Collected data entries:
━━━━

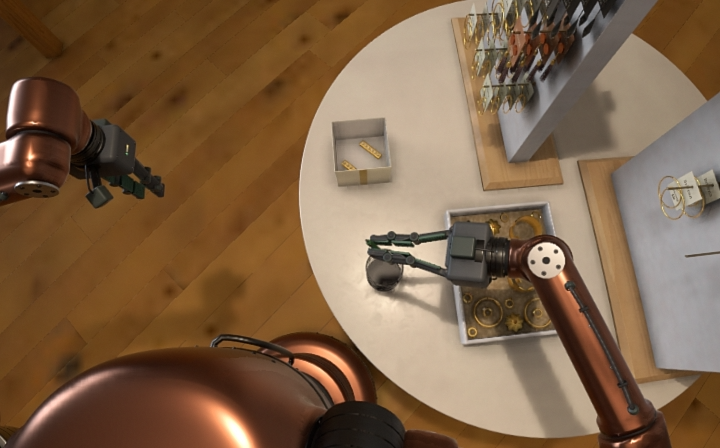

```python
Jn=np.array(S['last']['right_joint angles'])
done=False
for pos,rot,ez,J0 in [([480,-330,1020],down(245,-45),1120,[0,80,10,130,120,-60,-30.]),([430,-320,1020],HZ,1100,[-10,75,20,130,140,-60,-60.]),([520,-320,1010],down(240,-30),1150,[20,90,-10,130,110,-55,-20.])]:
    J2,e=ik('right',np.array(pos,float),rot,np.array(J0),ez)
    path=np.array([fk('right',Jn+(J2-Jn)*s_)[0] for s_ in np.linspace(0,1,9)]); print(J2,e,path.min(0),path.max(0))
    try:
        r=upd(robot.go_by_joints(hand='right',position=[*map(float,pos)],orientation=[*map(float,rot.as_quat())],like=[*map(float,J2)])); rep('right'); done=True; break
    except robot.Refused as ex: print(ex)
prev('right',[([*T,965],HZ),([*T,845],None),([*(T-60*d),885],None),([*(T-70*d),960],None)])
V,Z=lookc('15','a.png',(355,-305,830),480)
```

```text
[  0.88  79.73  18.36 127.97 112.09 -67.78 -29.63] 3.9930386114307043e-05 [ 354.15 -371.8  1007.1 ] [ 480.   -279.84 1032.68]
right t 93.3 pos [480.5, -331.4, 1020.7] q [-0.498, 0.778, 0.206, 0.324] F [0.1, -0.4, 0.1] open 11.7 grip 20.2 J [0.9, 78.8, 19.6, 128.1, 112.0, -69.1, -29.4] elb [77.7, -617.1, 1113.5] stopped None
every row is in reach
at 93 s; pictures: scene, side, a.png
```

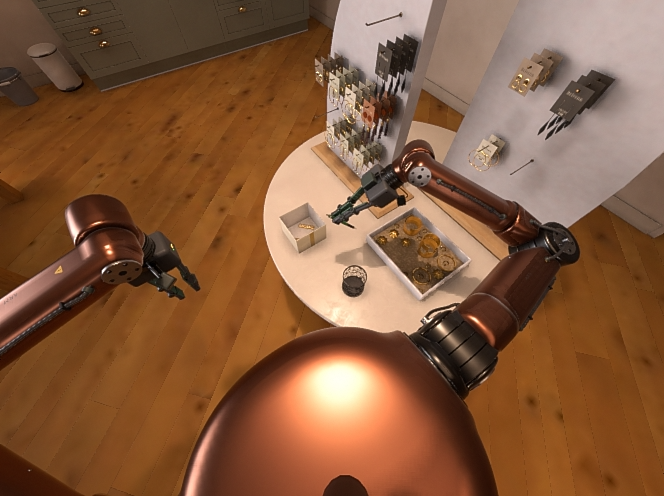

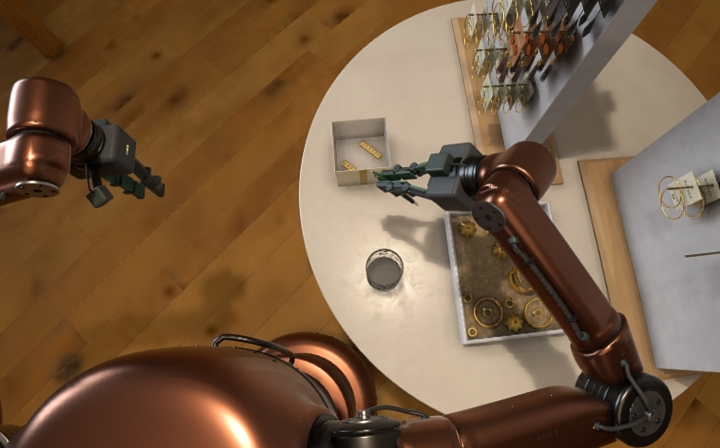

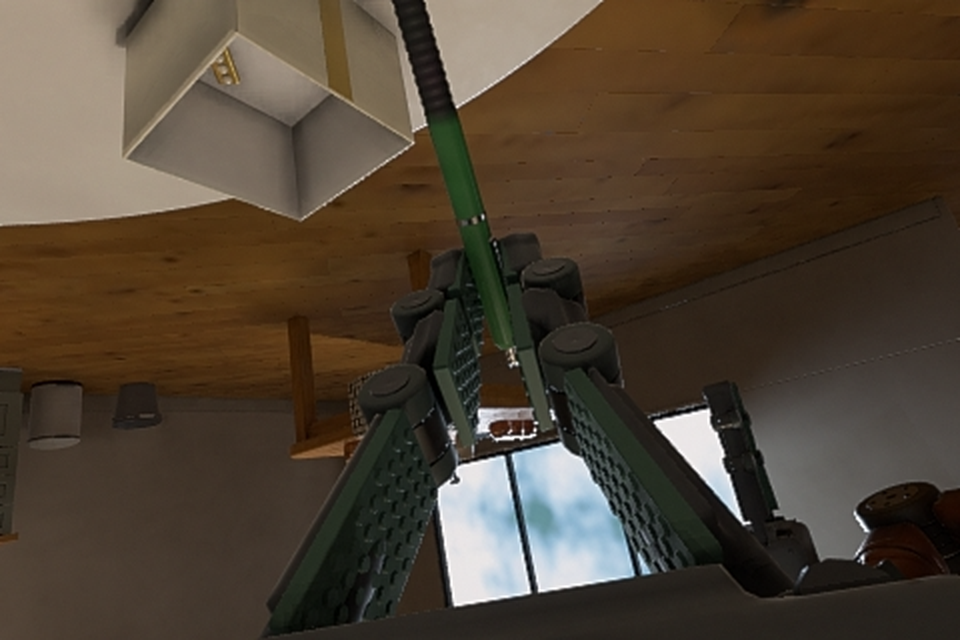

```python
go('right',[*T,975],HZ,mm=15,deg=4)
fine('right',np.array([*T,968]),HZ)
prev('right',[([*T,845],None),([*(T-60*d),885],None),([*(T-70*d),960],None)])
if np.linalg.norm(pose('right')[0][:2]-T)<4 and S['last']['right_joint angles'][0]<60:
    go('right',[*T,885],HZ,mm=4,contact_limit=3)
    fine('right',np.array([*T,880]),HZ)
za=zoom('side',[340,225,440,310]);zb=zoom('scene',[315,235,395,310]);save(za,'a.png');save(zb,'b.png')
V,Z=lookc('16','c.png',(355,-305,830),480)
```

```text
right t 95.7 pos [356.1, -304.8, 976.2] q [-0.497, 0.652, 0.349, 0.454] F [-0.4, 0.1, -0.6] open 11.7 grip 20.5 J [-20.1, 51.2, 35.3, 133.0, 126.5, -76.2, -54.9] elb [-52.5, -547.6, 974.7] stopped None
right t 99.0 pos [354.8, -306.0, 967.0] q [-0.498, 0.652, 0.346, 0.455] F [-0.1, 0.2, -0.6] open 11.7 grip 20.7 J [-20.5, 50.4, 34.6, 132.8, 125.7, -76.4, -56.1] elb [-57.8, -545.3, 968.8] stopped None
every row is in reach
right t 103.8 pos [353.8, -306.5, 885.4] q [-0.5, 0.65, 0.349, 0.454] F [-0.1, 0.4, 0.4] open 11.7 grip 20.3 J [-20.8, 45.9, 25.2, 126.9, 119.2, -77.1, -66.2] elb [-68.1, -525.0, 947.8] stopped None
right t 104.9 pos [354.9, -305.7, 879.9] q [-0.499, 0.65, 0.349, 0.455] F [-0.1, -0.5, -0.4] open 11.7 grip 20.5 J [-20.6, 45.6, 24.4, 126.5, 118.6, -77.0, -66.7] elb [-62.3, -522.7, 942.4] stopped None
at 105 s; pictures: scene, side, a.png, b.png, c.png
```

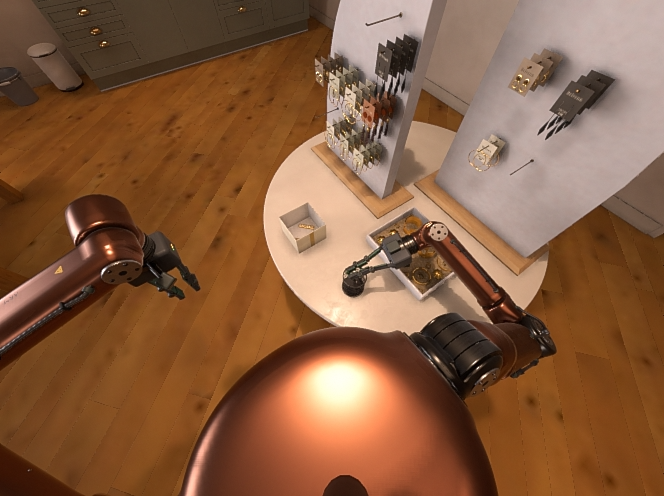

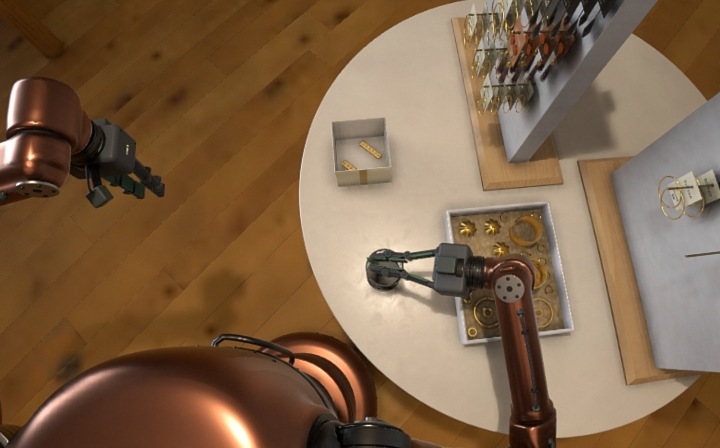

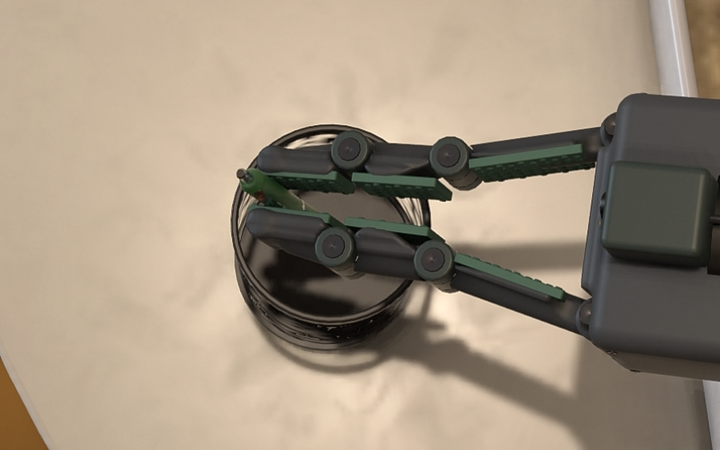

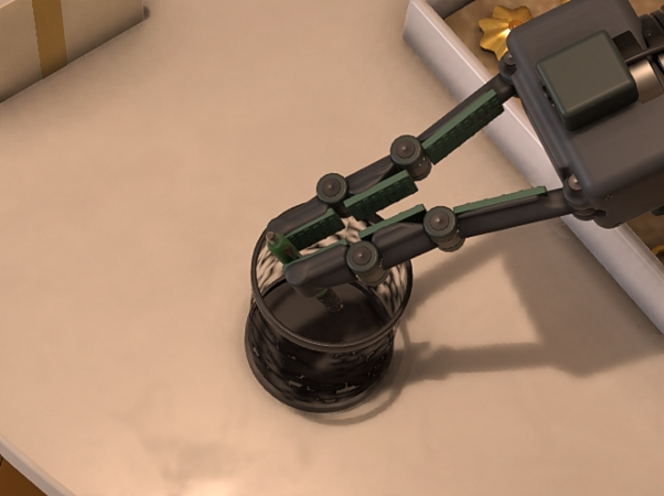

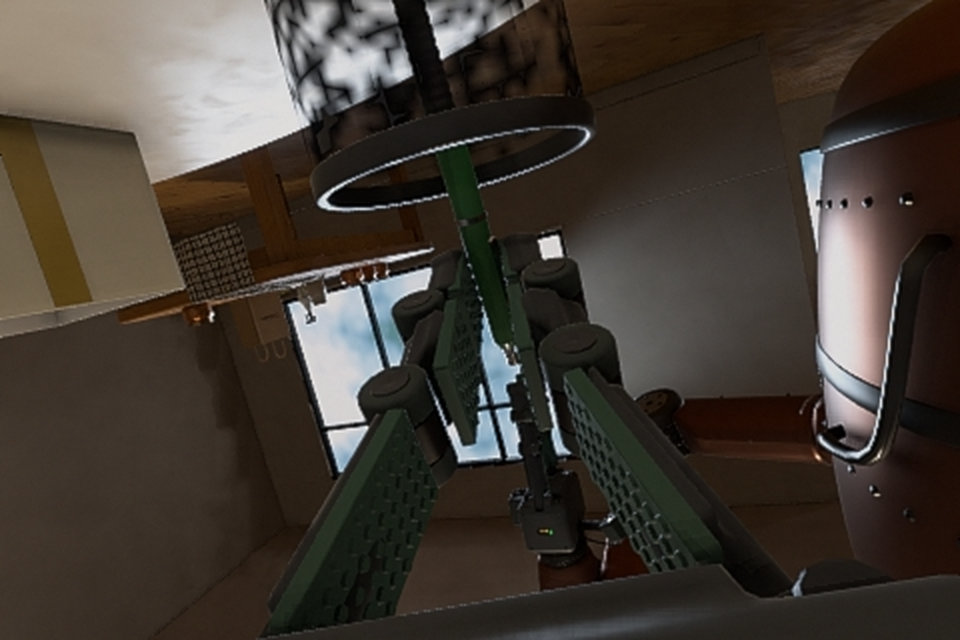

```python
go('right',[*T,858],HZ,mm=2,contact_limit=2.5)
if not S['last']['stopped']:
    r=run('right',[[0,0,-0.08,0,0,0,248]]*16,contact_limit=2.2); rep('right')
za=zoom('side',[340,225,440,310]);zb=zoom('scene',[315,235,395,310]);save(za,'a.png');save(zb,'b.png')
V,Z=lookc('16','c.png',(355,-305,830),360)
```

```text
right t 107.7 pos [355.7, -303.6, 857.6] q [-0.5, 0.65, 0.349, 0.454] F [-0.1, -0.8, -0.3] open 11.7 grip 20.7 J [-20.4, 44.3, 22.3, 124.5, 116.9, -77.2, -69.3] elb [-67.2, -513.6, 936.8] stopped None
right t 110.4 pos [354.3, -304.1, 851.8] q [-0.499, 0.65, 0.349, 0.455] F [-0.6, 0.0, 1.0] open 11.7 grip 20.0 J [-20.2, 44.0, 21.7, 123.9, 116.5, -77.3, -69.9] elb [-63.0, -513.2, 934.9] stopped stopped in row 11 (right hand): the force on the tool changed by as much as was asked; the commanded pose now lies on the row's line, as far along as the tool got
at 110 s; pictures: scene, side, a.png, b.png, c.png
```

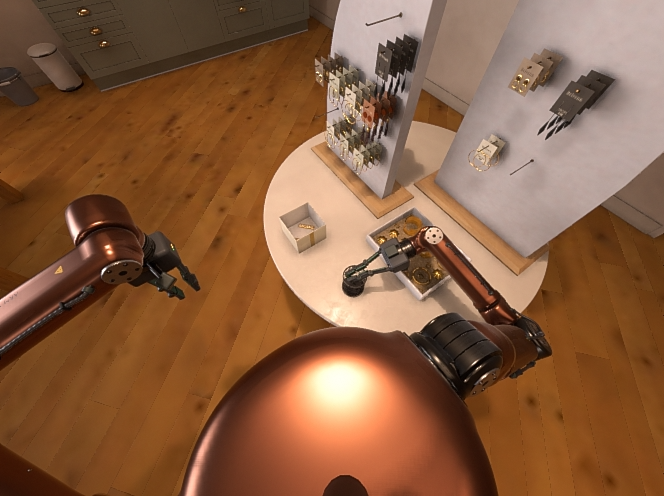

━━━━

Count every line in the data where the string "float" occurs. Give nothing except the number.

2